ちなみに、最新SSみたいな前輪荷重系ではなく、リアでコーナリングするバイクのように感じました。やっぱりオフ系というかモタード系なんでしょうね。

で、まとめますと、MT-09は、低速から高速まで、安心してコントローラブルな走りを楽しめる、駆け抜ける喜び、を具現化したようなバイクだと思いました。

えっ、どこかで聞いたようなフレーズだって?

ハイ。

MT-07もそうでしたが、この値段でここまで洗練されたバイクが日本メーカから出てくると、やたらランニングコストの高い外車がかすんできますよ、実際。
外車は高い部品が使ってあったりして仕上げもよいものも多いですが、MTシリーズの場合はカスタムパーツがどんどん出てきていますから、車体を安く買って、好きなカスタムパーツで自分好みに仕上げることもできます。変な言い方ですが、「高そう」なバイクに仕上げることだってできます。

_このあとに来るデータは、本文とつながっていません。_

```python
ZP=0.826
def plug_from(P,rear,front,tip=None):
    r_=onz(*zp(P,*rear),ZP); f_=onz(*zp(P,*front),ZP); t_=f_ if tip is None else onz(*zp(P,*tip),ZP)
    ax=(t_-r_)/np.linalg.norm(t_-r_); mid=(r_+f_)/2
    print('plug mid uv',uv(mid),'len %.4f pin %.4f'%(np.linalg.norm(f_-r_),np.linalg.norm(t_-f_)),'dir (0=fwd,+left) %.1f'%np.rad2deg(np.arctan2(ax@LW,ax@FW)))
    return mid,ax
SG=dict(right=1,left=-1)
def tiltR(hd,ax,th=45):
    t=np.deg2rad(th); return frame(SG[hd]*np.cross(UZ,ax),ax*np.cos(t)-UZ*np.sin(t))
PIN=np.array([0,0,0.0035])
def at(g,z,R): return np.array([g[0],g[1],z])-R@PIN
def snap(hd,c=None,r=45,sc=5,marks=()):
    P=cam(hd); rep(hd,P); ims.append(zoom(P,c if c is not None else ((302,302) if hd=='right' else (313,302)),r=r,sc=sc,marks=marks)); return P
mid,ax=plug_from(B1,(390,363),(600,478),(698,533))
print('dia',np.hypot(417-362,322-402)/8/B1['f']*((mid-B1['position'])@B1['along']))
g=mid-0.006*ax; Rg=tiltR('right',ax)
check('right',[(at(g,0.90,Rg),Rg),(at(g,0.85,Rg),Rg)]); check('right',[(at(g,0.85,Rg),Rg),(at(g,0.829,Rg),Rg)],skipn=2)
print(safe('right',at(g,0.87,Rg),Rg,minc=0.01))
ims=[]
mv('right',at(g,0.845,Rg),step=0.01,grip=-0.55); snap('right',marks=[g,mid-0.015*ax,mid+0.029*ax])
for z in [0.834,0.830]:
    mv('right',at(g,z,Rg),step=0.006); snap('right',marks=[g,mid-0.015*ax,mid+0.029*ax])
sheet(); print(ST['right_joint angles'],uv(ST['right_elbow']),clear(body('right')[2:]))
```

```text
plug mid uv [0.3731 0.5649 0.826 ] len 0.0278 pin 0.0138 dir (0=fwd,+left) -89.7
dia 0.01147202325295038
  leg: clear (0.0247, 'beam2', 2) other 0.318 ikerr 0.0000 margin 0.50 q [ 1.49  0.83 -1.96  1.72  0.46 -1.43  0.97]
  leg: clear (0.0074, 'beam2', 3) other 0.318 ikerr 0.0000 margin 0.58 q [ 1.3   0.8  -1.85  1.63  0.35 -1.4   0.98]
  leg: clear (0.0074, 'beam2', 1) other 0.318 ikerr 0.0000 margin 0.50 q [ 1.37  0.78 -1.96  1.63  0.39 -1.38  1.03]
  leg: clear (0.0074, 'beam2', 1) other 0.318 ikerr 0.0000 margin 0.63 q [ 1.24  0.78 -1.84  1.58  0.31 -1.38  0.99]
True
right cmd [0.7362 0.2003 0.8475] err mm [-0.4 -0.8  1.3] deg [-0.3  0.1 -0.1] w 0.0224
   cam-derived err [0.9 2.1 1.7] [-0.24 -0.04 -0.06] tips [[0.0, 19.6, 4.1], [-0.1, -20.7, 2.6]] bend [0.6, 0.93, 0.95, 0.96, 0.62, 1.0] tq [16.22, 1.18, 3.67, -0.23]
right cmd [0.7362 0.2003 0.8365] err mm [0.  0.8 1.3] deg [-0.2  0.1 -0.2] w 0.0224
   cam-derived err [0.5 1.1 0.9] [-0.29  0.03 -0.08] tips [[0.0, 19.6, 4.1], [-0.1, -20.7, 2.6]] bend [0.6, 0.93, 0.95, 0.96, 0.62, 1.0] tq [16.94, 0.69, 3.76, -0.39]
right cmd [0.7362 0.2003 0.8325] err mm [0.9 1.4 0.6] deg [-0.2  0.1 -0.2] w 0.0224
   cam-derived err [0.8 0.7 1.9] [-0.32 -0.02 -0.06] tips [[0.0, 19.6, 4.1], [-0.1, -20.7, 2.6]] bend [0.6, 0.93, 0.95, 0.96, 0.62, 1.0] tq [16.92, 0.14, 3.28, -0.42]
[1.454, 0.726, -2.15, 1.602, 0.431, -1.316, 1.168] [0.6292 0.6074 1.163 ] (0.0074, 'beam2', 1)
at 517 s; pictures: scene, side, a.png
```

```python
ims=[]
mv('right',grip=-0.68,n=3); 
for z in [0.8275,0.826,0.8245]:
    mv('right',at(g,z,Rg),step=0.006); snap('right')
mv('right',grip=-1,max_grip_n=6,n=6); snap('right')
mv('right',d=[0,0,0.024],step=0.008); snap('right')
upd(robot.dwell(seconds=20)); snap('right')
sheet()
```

また、なんだかんだ言って、外車にはステイタス性みたいなものも現実にあったりしますが、ここまで優秀な日本車が出てくると、本当に外車に高いコストを支払う価値があるのか?と真剣に再検討せざるを得なくなります。こういう素晴らしバイクを作ってくれたメーカにお礼の意味を込めて購入してあげたい、というか。

(ちなみに、外車のコストも日本車と変わらない、とおっしゃる方がいるのはよく存じておりますが、正規ディーラに整備を丸投げする標準的なユーザの方が大半だと思っていますので、工夫で安く済ます話は、ちょっと。。。あと重要部品が故障した場合はやっぱり外車はすごいことになりますからね。)

もうすぐカワサキからH2、H2Rという、ものすごいマシン(高そう・・・)も出てきますが、そろそろ日本車の歴史的大反転攻勢が始まるのかもしれませんよ?